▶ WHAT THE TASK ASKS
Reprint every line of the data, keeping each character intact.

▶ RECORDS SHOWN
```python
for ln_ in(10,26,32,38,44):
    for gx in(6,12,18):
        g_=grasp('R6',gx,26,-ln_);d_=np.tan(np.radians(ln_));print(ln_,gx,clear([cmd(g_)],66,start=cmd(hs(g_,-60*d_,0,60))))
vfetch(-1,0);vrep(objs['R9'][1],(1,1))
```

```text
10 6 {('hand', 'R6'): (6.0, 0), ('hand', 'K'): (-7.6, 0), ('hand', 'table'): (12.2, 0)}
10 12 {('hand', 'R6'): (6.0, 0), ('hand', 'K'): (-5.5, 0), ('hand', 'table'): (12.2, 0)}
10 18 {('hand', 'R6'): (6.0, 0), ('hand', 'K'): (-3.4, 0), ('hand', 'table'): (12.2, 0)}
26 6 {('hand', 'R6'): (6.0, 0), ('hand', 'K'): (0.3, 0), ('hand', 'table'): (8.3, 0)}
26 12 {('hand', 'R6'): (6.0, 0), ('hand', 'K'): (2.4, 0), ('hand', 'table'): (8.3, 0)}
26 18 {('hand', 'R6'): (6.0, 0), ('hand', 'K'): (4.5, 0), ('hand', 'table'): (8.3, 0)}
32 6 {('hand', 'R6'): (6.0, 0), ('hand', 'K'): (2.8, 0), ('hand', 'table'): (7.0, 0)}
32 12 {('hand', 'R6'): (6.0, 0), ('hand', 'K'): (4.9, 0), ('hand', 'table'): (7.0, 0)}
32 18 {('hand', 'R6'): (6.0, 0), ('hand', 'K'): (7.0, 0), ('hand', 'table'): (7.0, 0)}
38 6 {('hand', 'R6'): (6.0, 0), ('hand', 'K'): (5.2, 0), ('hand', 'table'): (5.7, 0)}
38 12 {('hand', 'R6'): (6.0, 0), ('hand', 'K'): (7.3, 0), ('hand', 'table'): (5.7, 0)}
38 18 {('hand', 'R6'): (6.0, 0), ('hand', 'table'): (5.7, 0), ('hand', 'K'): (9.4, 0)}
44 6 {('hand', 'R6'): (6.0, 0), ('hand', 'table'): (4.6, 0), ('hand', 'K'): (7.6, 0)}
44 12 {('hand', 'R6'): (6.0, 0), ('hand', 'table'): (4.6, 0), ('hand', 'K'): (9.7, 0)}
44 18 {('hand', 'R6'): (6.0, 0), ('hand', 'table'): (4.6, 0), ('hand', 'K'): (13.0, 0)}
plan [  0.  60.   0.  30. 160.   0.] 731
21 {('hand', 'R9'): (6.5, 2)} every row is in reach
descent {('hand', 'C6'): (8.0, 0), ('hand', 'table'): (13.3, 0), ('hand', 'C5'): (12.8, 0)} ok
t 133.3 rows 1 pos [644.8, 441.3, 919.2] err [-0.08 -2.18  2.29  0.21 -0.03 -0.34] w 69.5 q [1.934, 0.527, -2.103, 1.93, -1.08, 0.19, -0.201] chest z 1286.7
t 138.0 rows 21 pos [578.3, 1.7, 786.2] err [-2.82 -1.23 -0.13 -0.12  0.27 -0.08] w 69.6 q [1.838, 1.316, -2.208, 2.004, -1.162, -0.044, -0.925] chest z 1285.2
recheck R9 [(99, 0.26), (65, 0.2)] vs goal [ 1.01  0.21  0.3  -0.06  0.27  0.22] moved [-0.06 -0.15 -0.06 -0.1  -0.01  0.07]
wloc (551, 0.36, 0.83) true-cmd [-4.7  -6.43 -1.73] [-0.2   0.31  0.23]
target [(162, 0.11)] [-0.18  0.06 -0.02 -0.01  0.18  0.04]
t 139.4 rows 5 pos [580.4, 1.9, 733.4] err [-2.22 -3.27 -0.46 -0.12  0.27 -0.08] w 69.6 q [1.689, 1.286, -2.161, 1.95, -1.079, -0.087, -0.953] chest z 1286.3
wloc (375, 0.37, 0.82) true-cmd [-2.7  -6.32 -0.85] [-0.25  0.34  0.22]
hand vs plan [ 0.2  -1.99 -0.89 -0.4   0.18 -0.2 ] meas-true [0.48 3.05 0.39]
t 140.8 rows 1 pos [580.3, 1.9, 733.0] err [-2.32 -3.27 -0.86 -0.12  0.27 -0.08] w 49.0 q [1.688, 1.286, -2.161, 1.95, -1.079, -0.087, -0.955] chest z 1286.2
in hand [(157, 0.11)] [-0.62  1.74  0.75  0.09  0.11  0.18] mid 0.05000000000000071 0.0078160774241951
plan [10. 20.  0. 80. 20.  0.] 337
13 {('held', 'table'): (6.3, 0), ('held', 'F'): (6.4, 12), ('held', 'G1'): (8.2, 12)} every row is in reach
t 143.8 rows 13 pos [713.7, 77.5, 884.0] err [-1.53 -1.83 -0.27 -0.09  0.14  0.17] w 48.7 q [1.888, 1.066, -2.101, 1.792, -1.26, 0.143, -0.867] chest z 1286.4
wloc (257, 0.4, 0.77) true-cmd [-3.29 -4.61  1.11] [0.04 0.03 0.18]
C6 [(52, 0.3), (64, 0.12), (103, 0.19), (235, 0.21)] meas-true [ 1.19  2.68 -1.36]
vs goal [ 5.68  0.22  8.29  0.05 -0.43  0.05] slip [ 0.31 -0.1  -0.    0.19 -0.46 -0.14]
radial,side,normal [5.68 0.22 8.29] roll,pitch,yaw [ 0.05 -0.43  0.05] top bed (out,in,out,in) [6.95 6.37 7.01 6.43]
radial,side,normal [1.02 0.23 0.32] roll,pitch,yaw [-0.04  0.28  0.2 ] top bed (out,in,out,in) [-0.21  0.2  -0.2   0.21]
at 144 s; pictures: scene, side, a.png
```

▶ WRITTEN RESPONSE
```python
for ln_ in(10,26,32,38,44):
    for gx in(6,12,18):
        g_=grasp('R6',gx,26,-ln_);d_=np.tan(np.radians(ln_));print(ln_,gx,clear([cmd(g_)],66,start=cmd(hs(g_,-60*d_,0,60))))
vfetch(-1,0);vrep(objs['R9'][1],(1,1))
```

```text
10 6 {('hand', 'R6'): (6.0, 0), ('hand', 'K'): (-7.6, 0), ('hand', 'table'): (12.2, 0)}
10 12 {('hand', 'R6'): (6.0, 0), ('hand', 'K'): (-5.5, 0), ('hand', 'table'): (12.2, 0)}
10 18 {('hand', 'R6'): (6.0, 0), ('hand', 'K'): (-3.4, 0), ('hand', 'table'): (12.2, 0)}
26 6 {('hand', 'R6'): (6.0, 0), ('hand', 'K'): (0.3, 0), ('hand', 'table'): (8.3, 0)}
26 12 {('hand', 'R6'): (6.0, 0), ('hand', 'K'): (2.4, 0), ('hand', 'table'): (8.3, 0)}
26 18 {('hand', 'R6'): (6.0, 0), ('hand', 'K'): (4.5, 0), ('hand', 'table'): (8.3, 0)}
32 6 {('hand', 'R6'): (6.0, 0), ('hand', 'K'): (2.8, 0), ('hand', 'table'): (7.0, 0)}
32 12 {('hand', 'R6'): (6.0, 0), ('hand', 'K'): (4.9, 0), ('hand', 'table'): (7.0, 0)}
32 18 {('hand', 'R6'): (6.0, 0), ('hand', 'K'): (7.0, 0), ('hand', 'table'): (7.0, 0)}
38 6 {('hand', 'R6'): (6.0, 0), ('hand', 'K'): (5.2, 0), ('hand', 'table'): (5.7, 0)}
38 12 {('hand', 'R6'): (6.0, 0), ('hand', 'K'): (7.3, 0), ('hand', 'table'): (5.7, 0)}
38 18 {('hand', 'R6'): (6.0, 0), ('hand', 'table'): (5.7, 0), ('hand', 'K'): (9.4, 0)}
44 6 {('hand', 'R6'): (6.0, 0), ('hand', 'table'): (4.6, 0), ('hand', 'K'): (7.6, 0)}
44 12 {('hand', 'R6'): (6.0, 0), ('hand', 'table'): (4.6, 0), ('hand', 'K'): (9.7, 0)}
44 18 {('hand', 'R6'): (6.0, 0), ('hand', 'table'): (4.6, 0), ('hand', 'K'): (13.0, 0)}
plan [  0.  60.   0.  30. 160.   0.] 731
21 {('hand', 'R9'): (6.5, 2)} every row is in reach
descent {('hand', 'C6'): (8.0, 0), ('hand', 'table'): (13.3, 0), ('hand', 'C5'): (12.8, 0)} ok
t 133.3 rows 1 pos [644.8, 441.3, 919.2] err [-0.08 -2.18  2.29  0.21 -0.03 -0.34] w 69.5 q [1.934, 0.527, -2.103, 1.93, -1.08, 0.19, -0.201] chest z 1286.7
t 138.0 rows 21 pos [578.3, 1.7, 786.2] err [-2.82 -1.23 -0.13 -0.12  0.27 -0.08] w 69.6 q [1.838, 1.316, -2.208, 2.004, -1.162, -0.044, -0.925] chest z 1285.2
recheck R9 [(99, 0.26), (65, 0.2)] vs goal [ 1.01  0.21  0.3  -0.06  0.27  0.22] moved [-0.06 -0.15 -0.06 -0.1  -0.01  0.07]
wloc (551, 0.36, 0.83) true-cmd [-4.7  -6.43 -1.73] [-0.2   0.31  0.23]
target [(162, 0.11)] [-0.18  0.06 -0.02 -0.01  0.18  0.04]
t 139.4 rows 5 pos [580.4, 1.9, 733.4] err [-2.22 -3.27 -0.46 -0.12  0.27 -0.08] w 69.6 q [1.689, 1.286, -2.161, 1.95, -1.079, -0.087, -0.953] chest z 1286.3
wloc (375, 0.37, 0.82) true-cmd [-2.7  -6.32 -0.85] [-0.25  0.34  0.22]
hand vs plan [ 0.2  -1.99 -0.89 -0.4   0.18 -0.2 ] meas-true [0.48 3.05 0.39]
t 140.8 rows 1 pos [580.3, 1.9, 733.0] err [-2.32 -3.27 -0.86 -0.12  0.27 -0.08] w 49.0 q [1.688, 1.286, -2.161, 1.95, -1.079, -0.087, -0.955] chest z 1286.2
in hand [(157, 0.11)] [-0.62  1.74  0.75  0.09  0.11  0.18] mid 0.05000000000000071 0.0078160774241951
plan [10. 20.  0. 80. 20.  0.] 337
13 {('held', 'table'): (6.3, 0), ('held', 'F'): (6.4, 12), ('held', 'G1'): (8.2, 12)} every row is in reach
t 143.8 rows 13 pos [713.7, 77.5, 884.0] err [-1.53 -1.83 -0.27 -0.09  0.14  0.17] w 48.7 q [1.888, 1.066, -2.101, 1.792, -1.26, 0.143, -0.867] chest z 1286.4
wloc (257, 0.4, 0.77) true-cmd [-3.29 -4.61  1.11] [0.04 0.03 0.18]
C6 [(52, 0.3), (64, 0.12), (103, 0.19), (235, 0.21)] meas-true [ 1.19  2.68 -1.36]
vs goal [ 5.68  0.22  8.29  0.05 -0.43  0.05] slip [ 0.31 -0.1  -0.    0.19 -0.46 -0.14]
radial,side,normal [5.68 0.22 8.29] roll,pitch,yaw [ 0.05 -0.43  0.05] top bed (out,in,out,in) [6.95 6.37 7.01 6.43]
radial,side,normal [1.02 0.23 0.32] roll,pitch,yaw [-0.04  0.28  0.2 ] top bed (out,in,out,in) [-0.21  0.2  -0.2   0.21]
at 144 s; pictures: scene, side, a.png
```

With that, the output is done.